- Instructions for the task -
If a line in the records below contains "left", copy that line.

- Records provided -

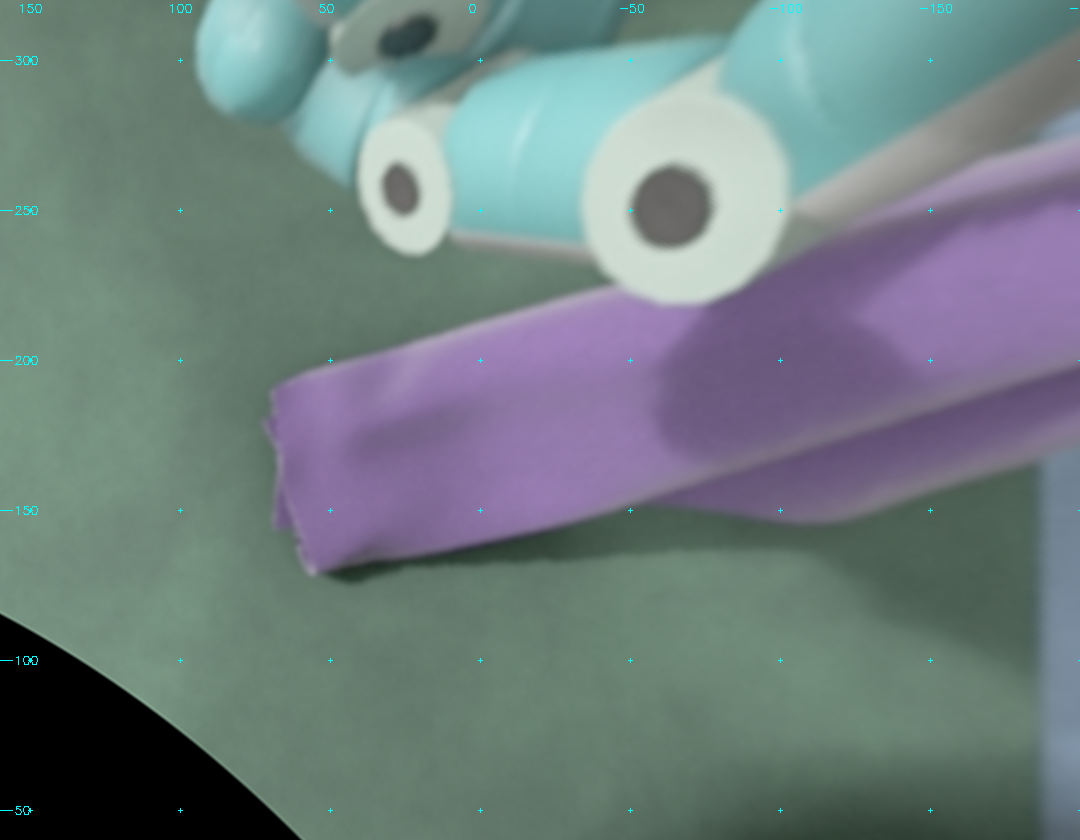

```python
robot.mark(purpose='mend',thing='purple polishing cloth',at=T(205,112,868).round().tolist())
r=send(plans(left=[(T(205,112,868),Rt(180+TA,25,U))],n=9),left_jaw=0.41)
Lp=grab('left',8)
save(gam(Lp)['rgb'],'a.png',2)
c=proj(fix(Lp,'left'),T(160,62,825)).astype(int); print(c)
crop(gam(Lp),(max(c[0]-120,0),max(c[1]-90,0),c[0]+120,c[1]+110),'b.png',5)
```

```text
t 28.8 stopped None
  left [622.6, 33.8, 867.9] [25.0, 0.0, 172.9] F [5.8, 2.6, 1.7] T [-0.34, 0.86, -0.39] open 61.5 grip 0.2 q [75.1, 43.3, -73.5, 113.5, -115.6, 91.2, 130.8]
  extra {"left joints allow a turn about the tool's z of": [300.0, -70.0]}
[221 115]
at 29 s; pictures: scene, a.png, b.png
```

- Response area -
r=send(plans(left=[(T(205,112,868),Rt(180+TA,25,U))],n=9),left_jaw=0.41)
Lp=grab('left',8)
c=proj(fix(Lp,'left'),T(160,62,825)).astype(int); print(c)
  left [622.6, 33.8, 867.9] [25.0, 0.0, 172.9] F [5.8, 2.6, 1.7] T [-0.34, 0.86, -0.39] open 61.5 grip 0.2 q [75.1, 43.3, -73.5, 113.5, -115.6, 91.2, 130.8]
  extra {"left joints allow a turn about the tool's z of": [300.0, -70.0]}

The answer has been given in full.